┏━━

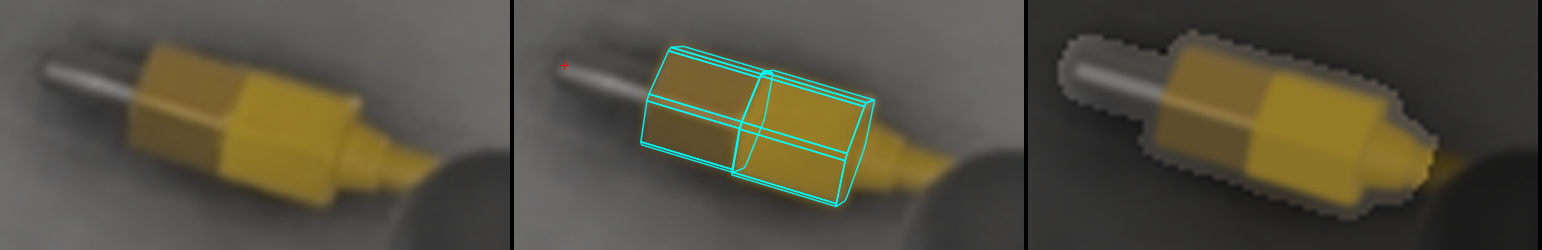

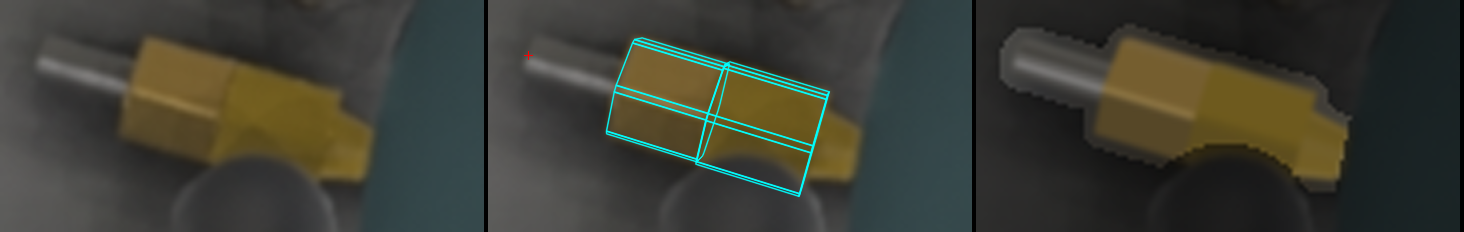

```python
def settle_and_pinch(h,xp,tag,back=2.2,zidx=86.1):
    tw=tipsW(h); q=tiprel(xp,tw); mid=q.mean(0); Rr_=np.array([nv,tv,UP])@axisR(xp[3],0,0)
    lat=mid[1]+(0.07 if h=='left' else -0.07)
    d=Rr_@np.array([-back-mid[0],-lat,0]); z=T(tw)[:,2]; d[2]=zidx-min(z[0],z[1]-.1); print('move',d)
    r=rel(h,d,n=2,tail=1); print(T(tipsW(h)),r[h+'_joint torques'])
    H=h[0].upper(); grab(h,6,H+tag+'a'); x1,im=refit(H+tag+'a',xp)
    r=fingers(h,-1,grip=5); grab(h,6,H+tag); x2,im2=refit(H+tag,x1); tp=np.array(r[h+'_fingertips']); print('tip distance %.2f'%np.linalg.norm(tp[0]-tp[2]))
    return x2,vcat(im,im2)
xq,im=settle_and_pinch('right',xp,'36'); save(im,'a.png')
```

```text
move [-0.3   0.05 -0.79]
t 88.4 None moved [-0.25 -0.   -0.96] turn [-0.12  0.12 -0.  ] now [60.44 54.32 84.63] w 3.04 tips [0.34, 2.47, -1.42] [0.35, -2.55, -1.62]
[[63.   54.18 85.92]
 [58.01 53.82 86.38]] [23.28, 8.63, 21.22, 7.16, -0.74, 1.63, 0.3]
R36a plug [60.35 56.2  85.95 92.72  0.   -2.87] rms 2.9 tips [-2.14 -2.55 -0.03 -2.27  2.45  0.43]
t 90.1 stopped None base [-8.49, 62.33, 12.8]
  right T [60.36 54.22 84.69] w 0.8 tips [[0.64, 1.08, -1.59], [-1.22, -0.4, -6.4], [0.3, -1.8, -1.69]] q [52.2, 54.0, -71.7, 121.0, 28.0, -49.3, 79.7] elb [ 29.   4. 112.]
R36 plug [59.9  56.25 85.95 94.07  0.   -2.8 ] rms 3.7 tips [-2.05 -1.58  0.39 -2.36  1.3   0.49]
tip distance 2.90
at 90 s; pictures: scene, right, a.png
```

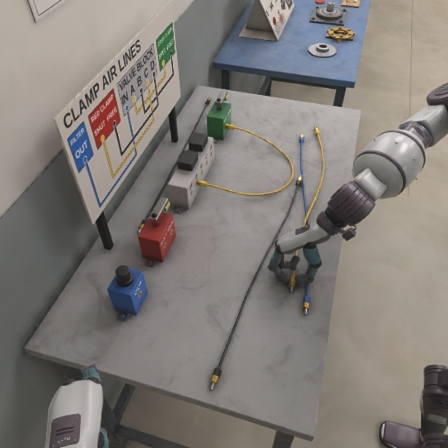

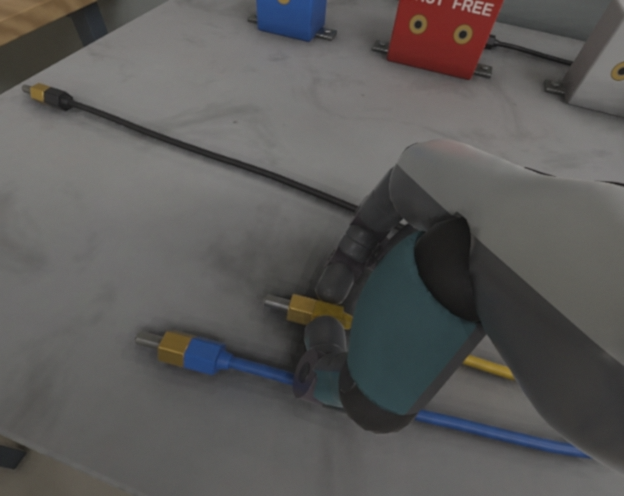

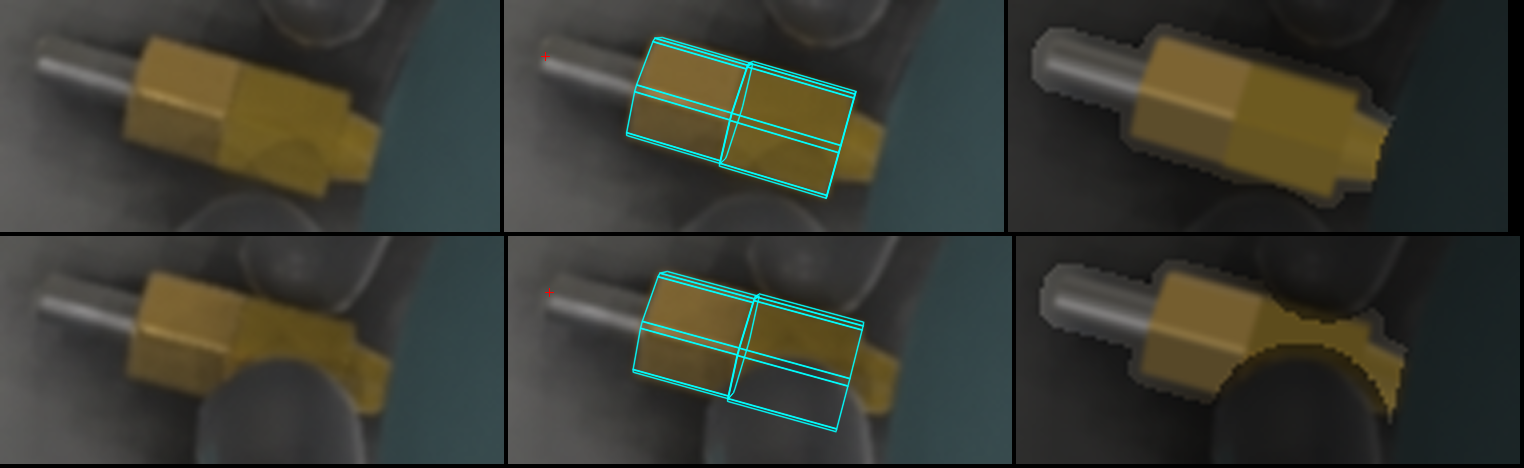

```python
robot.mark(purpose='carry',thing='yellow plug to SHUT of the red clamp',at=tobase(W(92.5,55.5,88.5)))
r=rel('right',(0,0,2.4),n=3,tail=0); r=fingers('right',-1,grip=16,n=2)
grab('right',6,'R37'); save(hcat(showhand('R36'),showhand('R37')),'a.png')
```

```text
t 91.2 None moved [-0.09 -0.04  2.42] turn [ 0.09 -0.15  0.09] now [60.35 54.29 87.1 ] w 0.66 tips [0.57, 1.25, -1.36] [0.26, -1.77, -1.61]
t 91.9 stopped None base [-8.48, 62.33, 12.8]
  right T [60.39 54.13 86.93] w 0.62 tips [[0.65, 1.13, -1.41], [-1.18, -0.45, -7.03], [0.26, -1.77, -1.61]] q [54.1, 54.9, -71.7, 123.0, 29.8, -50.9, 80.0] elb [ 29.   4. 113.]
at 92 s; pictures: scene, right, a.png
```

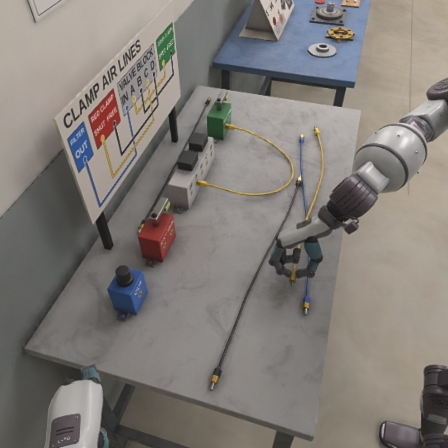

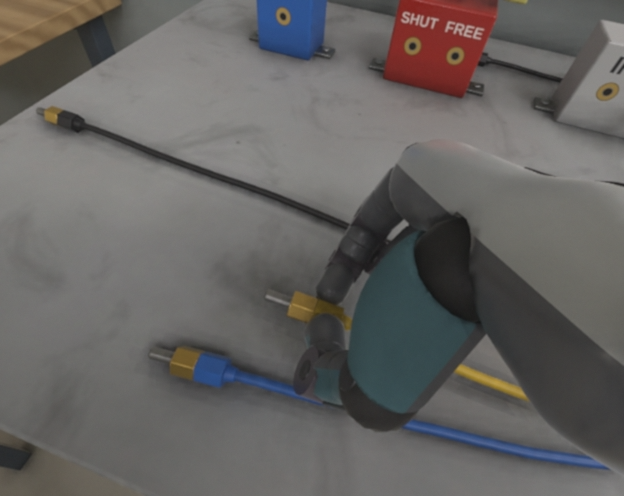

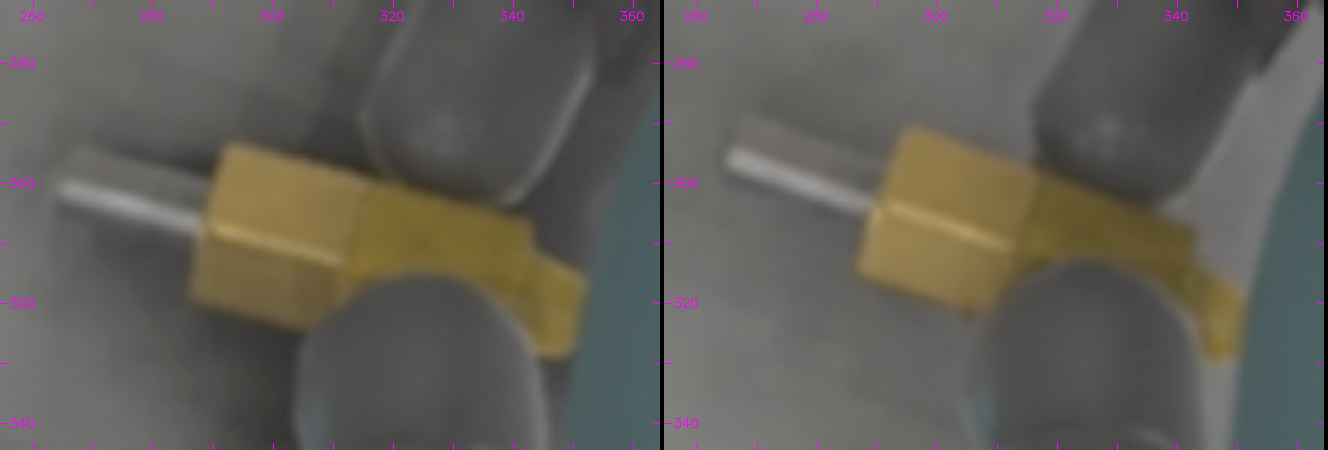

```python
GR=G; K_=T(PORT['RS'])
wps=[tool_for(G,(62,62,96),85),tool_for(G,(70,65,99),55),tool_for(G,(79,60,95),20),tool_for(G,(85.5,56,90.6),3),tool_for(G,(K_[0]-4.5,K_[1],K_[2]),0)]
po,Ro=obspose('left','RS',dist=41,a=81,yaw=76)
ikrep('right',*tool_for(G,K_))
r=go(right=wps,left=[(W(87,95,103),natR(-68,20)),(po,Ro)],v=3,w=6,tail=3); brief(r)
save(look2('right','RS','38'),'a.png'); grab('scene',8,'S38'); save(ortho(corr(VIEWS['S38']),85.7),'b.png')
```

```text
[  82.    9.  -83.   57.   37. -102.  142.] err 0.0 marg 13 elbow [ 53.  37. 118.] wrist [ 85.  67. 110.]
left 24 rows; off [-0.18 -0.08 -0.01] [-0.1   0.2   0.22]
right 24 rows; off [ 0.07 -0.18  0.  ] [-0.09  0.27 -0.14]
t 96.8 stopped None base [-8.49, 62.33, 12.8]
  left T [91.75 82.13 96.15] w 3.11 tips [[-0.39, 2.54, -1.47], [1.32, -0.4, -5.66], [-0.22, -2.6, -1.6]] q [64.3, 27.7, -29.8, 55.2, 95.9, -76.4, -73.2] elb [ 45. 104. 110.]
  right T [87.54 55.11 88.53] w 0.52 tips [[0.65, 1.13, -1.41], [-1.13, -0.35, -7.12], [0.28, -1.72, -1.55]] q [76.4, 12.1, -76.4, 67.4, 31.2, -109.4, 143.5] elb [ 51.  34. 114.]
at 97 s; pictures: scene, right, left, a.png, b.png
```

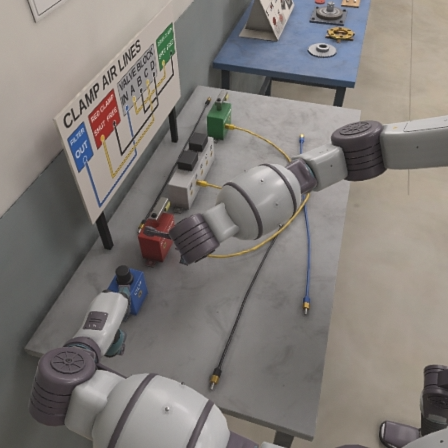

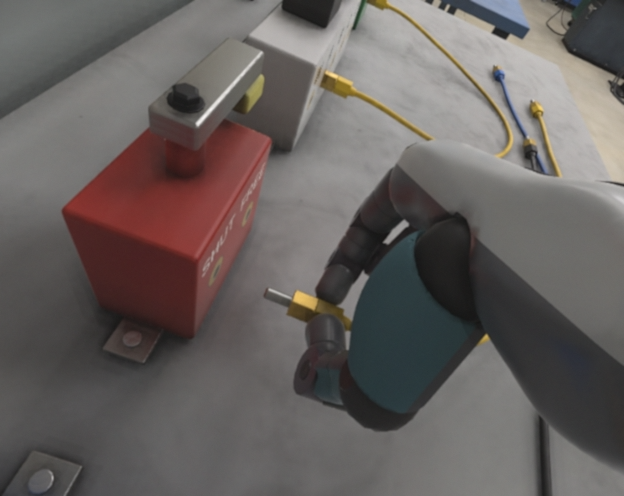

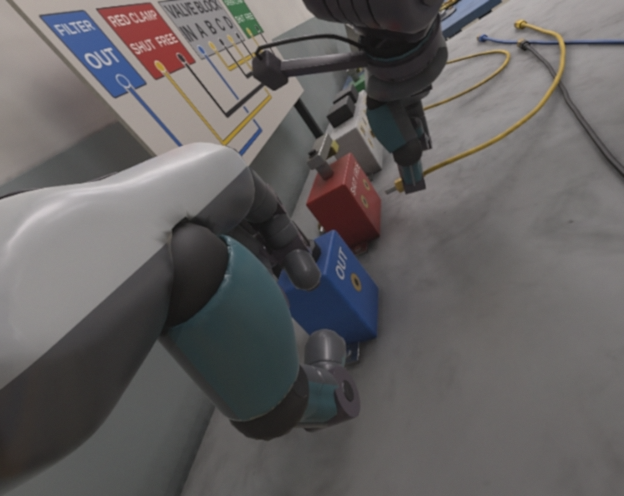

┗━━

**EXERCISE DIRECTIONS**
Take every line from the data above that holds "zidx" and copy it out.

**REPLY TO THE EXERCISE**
def settle_and_pinch(h,xp,tag,back=2.2,zidx=86.1):
    d=Rr_@np.array([-back-mid[0],-lat,0]); z=T(tw)[:,2]; d[2]=zidx-min(z[0],z[1]-.1); print('move',d)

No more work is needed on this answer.